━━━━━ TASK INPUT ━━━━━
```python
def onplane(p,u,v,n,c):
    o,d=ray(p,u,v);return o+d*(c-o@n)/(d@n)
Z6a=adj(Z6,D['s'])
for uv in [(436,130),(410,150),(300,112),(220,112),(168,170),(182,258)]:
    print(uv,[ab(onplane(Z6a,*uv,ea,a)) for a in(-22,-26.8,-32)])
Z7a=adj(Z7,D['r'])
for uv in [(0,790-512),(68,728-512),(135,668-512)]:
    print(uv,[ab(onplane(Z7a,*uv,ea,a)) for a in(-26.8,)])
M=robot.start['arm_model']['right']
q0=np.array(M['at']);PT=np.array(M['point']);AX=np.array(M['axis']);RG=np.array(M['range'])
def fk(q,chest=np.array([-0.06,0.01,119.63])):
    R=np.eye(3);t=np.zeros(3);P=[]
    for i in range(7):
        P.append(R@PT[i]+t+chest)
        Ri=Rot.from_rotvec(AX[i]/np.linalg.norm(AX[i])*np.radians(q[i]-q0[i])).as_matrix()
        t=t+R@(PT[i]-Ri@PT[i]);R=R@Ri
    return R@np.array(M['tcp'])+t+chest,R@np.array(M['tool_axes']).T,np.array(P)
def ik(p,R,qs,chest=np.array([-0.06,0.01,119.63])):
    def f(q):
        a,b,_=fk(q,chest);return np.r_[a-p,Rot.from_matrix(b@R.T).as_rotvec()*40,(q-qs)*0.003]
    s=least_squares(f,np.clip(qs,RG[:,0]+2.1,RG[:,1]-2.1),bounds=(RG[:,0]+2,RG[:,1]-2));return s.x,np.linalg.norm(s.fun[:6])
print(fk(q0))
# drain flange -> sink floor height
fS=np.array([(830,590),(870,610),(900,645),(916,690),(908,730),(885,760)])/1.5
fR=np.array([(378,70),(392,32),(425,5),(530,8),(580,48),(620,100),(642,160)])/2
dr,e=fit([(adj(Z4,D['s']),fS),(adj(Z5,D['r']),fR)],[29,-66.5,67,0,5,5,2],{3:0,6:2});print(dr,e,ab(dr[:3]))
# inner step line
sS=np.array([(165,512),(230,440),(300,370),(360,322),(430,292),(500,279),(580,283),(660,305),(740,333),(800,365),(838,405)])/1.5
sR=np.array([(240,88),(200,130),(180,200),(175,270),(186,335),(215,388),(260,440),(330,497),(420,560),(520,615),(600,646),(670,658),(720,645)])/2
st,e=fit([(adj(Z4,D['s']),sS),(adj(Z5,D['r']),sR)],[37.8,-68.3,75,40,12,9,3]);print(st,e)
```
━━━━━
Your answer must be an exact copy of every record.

```python
def onplane(p,u,v,n,c):
    o,d=ray(p,u,v);return o+d*(c-o@n)/(d@n)
Z6a=adj(Z6,D['s'])
for uv in [(436,130),(410,150),(300,112),(220,112),(168,170),(182,258)]:
    print(uv,[ab(onplane(Z6a,*uv,ea,a)) for a in(-22,-26.8,-32)])
Z7a=adj(Z7,D['r'])
for uv in [(0,790-512),(68,728-512),(135,668-512)]:
    print(uv,[ab(onplane(Z7a,*uv,ea,a)) for a in(-26.8,)])
M=robot.start['arm_model']['right']
q0=np.array(M['at']);PT=np.array(M['point']);AX=np.array(M['axis']);RG=np.array(M['range'])
def fk(q,chest=np.array([-0.06,0.01,119.63])):
    R=np.eye(3);t=np.zeros(3);P=[]
    for i in range(7):
        P.append(R@PT[i]+t+chest)
        Ri=Rot.from_rotvec(AX[i]/np.linalg.norm(AX[i])*np.radians(q[i]-q0[i])).as_matrix()
        t=t+R@(PT[i]-Ri@PT[i]);R=R@Ri
    return R@np.array(M['tcp'])+t+chest,R@np.array(M['tool_axes']).T,np.array(P)
def ik(p,R,qs,chest=np.array([-0.06,0.01,119.63])):
    def f(q):
        a,b,_=fk(q,chest);return np.r_[a-p,Rot.from_matrix(b@R.T).as_rotvec()*40,(q-qs)*0.003]
    s=least_squares(f,np.clip(qs,RG[:,0]+2.1,RG[:,1]-2.1),bounds=(RG[:,0]+2,RG[:,1]-2));return s.x,np.linalg.norm(s.fun[:6])
print(fk(q0))
# drain flange -> sink floor height
fS=np.array([(830,590),(870,610),(900,645),(916,690),(908,730),(885,760)])/1.5
fR=np.array([(378,70),(392,32),(425,5),(530,8),(580,48),(620,100),(642,160)])/2
dr,e=fit([(adj(Z4,D['s']),fS),(adj(Z5,D['r']),fR)],[29,-66.5,67,0,5,5,2],{3:0,6:2});print(dr,e,ab(dr[:3]))
# inner step line
sS=np.array([(165,512),(230,440),(300,370),(360,322),(430,292),(500,279),(580,283),(660,305),(740,333),(800,365),(838,405)])/1.5
sR=np.array([(240,88),(200,130),(180,200),(175,270),(186,335),(215,388),(260,440),(330,497),(420,560),(520,615),(600,646),(670,658),(720,645)])/2
st,e=fit([(adj(Z4,D['s']),sS),(adj(Z5,D['r']),sR)],[37.8,-68.3,75,40,12,9,3]);print(st,e)
```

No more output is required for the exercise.